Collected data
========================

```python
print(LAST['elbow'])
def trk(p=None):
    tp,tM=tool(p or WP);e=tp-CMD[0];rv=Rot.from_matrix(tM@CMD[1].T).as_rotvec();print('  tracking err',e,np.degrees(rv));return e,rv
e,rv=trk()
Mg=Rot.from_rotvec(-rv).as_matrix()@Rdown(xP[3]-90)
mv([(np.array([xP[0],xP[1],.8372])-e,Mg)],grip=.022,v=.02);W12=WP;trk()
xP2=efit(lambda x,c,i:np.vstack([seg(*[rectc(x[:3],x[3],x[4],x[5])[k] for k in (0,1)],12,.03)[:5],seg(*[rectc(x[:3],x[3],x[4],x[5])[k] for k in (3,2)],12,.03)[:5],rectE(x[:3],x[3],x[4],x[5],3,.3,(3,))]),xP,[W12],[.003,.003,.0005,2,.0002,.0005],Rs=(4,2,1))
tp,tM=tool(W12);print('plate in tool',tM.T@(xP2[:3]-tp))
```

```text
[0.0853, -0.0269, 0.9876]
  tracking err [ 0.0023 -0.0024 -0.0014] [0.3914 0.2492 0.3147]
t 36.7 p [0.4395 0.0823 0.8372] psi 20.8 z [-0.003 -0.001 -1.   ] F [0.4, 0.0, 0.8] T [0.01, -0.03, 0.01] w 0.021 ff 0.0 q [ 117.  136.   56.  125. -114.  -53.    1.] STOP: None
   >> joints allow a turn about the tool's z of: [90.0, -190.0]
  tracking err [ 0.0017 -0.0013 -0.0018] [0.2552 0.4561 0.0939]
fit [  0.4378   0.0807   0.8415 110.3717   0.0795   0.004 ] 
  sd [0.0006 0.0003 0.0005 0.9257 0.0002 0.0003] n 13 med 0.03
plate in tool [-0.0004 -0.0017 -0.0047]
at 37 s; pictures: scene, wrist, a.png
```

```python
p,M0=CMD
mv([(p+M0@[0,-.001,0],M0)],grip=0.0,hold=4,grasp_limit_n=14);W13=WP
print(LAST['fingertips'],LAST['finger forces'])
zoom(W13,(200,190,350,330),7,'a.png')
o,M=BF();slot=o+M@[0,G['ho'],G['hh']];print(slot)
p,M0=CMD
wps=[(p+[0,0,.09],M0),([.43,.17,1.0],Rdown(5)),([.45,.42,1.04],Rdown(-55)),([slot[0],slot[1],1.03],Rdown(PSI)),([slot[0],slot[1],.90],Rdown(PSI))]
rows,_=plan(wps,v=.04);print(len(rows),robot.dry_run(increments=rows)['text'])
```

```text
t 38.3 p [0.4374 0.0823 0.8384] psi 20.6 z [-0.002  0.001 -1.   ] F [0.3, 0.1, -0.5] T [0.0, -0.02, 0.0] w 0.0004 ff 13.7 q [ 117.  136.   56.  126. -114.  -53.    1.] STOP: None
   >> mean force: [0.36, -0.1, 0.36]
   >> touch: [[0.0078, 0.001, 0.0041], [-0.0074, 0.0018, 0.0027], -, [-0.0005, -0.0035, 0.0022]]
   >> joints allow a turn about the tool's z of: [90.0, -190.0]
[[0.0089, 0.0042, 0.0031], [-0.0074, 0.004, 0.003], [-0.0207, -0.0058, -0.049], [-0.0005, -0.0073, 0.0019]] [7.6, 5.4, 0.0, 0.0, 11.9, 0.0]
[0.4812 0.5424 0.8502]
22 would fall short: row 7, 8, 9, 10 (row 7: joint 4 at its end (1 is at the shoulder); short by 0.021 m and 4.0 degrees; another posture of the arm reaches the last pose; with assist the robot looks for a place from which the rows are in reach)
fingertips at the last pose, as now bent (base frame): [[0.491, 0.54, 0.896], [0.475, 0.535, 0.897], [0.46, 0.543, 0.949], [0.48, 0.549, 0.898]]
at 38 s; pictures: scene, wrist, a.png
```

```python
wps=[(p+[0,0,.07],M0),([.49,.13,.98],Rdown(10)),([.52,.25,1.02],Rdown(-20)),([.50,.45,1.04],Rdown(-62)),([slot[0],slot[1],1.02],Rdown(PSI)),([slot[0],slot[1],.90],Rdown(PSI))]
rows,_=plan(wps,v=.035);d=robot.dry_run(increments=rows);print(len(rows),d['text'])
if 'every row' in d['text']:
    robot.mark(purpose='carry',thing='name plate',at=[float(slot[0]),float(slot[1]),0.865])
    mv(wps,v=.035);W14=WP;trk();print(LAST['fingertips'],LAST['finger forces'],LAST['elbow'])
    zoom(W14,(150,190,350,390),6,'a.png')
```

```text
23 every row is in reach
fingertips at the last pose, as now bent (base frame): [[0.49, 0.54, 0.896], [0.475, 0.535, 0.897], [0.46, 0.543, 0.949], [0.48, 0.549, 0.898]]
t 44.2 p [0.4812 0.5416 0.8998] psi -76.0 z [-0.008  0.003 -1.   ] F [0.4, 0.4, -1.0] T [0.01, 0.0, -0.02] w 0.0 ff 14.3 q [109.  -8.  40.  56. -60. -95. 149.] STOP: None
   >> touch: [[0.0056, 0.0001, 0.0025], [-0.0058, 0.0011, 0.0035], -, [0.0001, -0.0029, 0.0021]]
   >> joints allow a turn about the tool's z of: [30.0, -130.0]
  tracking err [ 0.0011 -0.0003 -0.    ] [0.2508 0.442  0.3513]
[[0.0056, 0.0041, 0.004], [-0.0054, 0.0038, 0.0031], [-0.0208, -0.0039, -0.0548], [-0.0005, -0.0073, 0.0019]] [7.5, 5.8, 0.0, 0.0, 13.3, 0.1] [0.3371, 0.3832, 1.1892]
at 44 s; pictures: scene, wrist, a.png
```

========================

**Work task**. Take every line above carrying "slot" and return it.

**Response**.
o,M=BF();slot=o+M@[0,G['ho'],G['hh']];print(slot)
wps=[(p+[0,0,.09],M0),([.43,.17,1.0],Rdown(5)),([.45,.42,1.04],Rdown(-55)),([slot[0],slot[1],1.03],Rdown(PSI)),([slot[0],slot[1],.90],Rdown(PSI))]
wps=[(p+[0,0,.07],M0),([.49,.13,.98],Rdown(10)),([.52,.25,1.02],Rdown(-20)),([.50,.45,1.04],Rdown(-62)),([slot[0],slot[1],1.02],Rdown(PSI)),([slot[0],slot[1],.90],Rdown(PSI))]
    robot.mark(purpose='carry',thing='name plate',at=[float(slot[0]),float(slot[1]),0.865])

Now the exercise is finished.